Delaipi had been in the company of Strange, his assistant and two of the crew, when they met with a group of Aboriginal men. A dispute arose between the groups, reportedly over water on the island, and Strange was speared in the leg. Strange removed the weapon and replied by shooting and killing one of the island's residents. Delaipi reported that he was also attacked by the islanders in the violence that ensued and fled the scene in fear of his life.
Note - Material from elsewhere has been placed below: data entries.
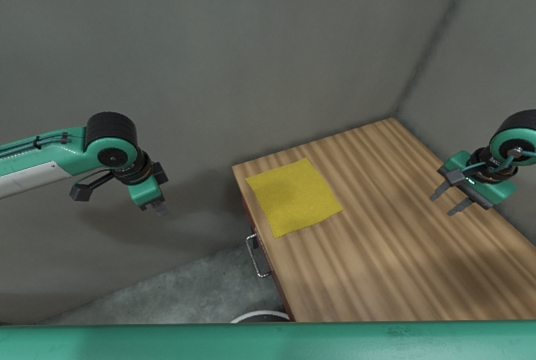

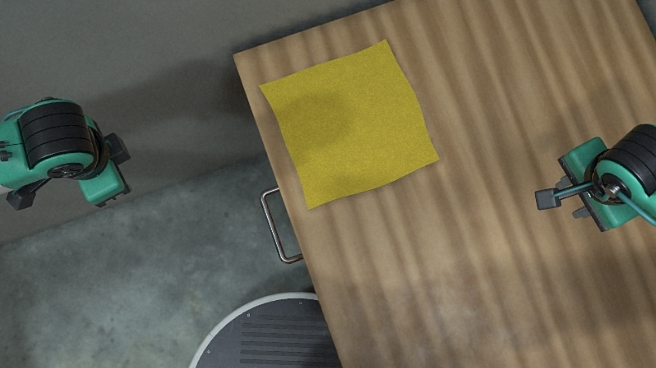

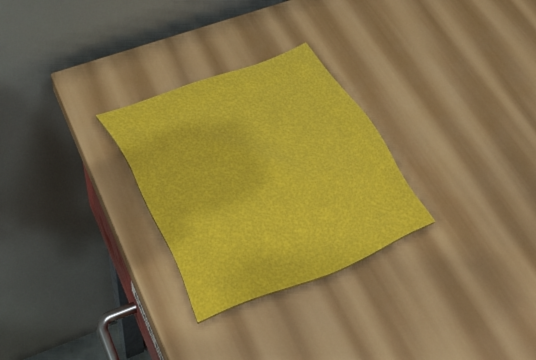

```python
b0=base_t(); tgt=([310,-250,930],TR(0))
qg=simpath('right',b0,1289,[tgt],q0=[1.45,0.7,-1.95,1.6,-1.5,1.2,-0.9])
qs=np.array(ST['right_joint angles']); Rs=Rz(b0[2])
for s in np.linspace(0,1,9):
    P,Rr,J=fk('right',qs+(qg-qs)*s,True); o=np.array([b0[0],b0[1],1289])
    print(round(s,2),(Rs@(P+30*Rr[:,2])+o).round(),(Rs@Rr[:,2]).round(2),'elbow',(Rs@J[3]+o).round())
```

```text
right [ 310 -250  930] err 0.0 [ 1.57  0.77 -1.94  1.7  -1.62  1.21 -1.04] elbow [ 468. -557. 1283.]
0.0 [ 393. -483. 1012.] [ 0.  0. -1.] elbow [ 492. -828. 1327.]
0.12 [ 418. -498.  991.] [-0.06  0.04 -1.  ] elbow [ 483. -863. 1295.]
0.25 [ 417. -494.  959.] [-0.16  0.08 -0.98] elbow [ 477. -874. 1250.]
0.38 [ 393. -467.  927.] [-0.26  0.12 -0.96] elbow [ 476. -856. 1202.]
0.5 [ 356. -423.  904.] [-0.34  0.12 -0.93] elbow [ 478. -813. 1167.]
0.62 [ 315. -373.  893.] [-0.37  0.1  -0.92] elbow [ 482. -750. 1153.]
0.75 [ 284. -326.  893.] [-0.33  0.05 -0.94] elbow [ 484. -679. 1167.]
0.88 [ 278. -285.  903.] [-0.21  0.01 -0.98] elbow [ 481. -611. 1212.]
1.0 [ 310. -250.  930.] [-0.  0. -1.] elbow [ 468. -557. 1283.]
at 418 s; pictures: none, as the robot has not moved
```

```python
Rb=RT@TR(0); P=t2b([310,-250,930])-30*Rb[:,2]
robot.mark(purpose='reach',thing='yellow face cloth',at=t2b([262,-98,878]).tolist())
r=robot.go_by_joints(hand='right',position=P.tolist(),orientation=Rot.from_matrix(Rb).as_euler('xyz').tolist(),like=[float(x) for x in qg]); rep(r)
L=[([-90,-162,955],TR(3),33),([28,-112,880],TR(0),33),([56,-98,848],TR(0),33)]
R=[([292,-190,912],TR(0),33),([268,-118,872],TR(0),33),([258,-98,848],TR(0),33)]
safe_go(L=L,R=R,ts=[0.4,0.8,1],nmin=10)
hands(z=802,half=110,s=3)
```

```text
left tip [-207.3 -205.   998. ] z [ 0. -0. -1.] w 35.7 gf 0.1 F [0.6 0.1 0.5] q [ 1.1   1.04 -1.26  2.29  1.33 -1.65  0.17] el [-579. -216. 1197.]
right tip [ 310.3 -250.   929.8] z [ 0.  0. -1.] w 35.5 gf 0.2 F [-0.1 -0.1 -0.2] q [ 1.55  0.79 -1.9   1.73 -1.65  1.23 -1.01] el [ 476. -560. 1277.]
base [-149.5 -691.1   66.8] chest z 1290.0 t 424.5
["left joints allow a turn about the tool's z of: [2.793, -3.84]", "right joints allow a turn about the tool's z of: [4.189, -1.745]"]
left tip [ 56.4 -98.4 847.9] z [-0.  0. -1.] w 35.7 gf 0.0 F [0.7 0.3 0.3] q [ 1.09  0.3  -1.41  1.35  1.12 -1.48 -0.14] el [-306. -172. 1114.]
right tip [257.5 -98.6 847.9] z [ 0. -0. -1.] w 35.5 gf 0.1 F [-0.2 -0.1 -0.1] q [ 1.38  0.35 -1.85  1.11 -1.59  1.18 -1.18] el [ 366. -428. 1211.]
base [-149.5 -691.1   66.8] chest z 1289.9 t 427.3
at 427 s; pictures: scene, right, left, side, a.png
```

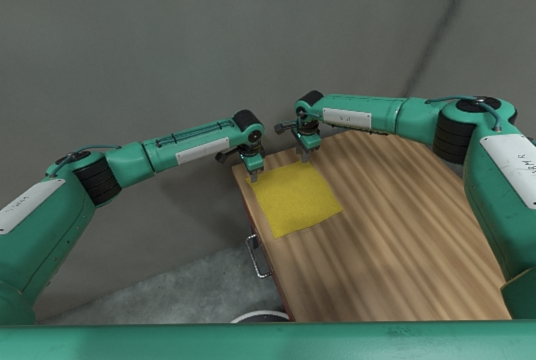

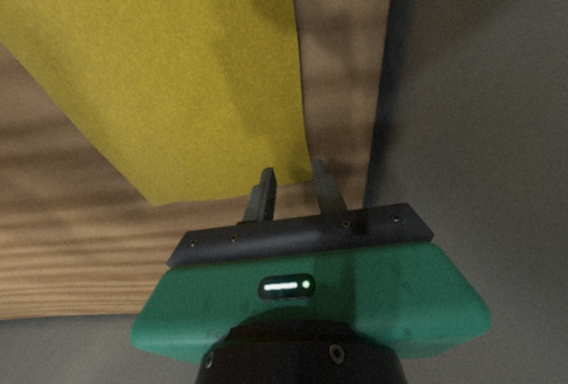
Walter Hill, who had been exploring on his own, returned to their ship late in the day on the island, after Dalaipi had found and warned him of the events that led to the deaths of the rest of the party.

The fate of Strange's party became a sensational story in the newspapers and local folklore, inspiring the poem by George French Angas with the first line "By Savage Hands His Steps Were Stayed!". The death of Frederick Strange was portrayed in the poem's theme and media reports of the time as one of a patriotic hero of science having succumbed to an "untutored native savage". In July 1855 a fund was opened to raise money to support his widow and six children, the youngest of whom was born after Strange's death.

His grandson, Frederick Resolute Strange, provided field notes, letters and other material to early biographers, J. H. Maiden's first notice published in 1908 and H. M. Whittell's more extensive biographical article in 1947. A biographer in 2017 concluded that despite a lack of qualifications found in the other natural history collectors, he became a "fine naturalist and Australian pioneer".